Will Republicans Save the Humanities?

June 29, 2024

For the first time in decades, humanities fields are a growth sector in higher education, thanks to the creation of new academic units devoted to civic education in red and purple states across the country. Writing for the Chronicle of Higher Education, Benjamin Storey and Jenna Silber Storey, who have spearheaded this movement at AEI, document this surprising revival and explain what it will take for these schools to be institutionally and intellectually successful.

 

 

This broader movement to reform higher education faces deep resistance, as evidenced by elite institutions’ response to the end of affirmative action.
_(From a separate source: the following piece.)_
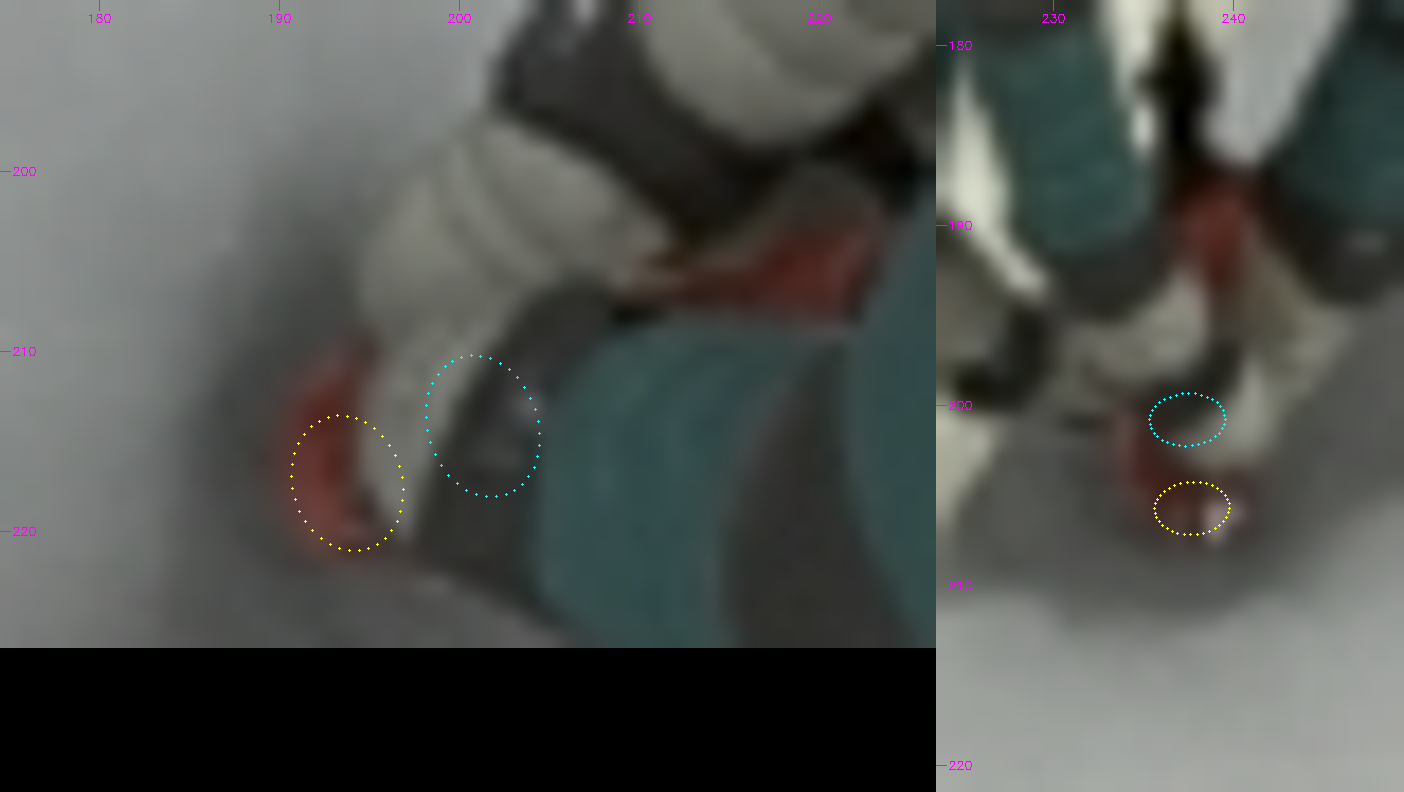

On the one-year anniversary of the Supreme Court’s decision, AEI Education Policy Director Frederick M. Hess and Greg Fournier explain how colleges are continuing to evade the ruling and use racial preferences in admissions.

 

Congress faces a similar crisis of institutional identity as performative partisan acrimony crowds out its legislative duties. Over-transparency has eroded congressional deliberation, but Social, Cultural, and Constitutional Studies Director Yuval Levin argues that C-SPAN could be an ally to congressional reform by shaking up how it televises and covers Congress.

 

As President Joe Biden continues to underfund the military in his proposals, an effective, deliberative Congress is more essential than ever to provide for our national defense. In a new report, AEI scholars Elaine McCusker, former deputy under secretary of defense (comptroller), and John G. Ferrari, former director of the Army’s Program Analysis and Evaluation, survey the latest list of unfunded priorities that US military leaders have provided to Congress.

 

A major defense challenge the US faces is the threat China poses to Taiwan. In testimony before the Select Committee on the Chinese Communist Party, historian and semiconductor expert Chris Miller shows how China’s ambitious chip manufacturing plans could upset the military and economic balance of power.

Policy Steps in the Federal Budget and Health Care to Achieve Sustainable Fiscal Conditions in the US

Most debate around the long-term fiscal sustainability of US entitlements and debt relies on official medium- and long-range projections made by the Congressional Budget Office (CBO), Social Security and Medicare trustee reports, and other federal bodies. But these projections include unwarranted assumptions and lack important budgetary and economic interactions. In a new paper for the Journal of Policy Modeling, Mark J. Warshawsky, John Mantus, and Gaobo Pang develop a unified macroeconomic model to capture the interrelationships among entitlements, the federal budget, the health care sector, and the economy at large. While the CBO projects the ratio of federal debt to gross domestic product (GDP) will be 160 percent in 2052, the authors’ model—by incorporating the likely effects of labor shortages, higher interest rates, and an aging population—projects a far more unsustainable long-term picture, with a debt-to-GDP ratio of 223 percent in 2052. Nonetheless, their model shows that policymakers can still avert this fiscal disaster with the right policies.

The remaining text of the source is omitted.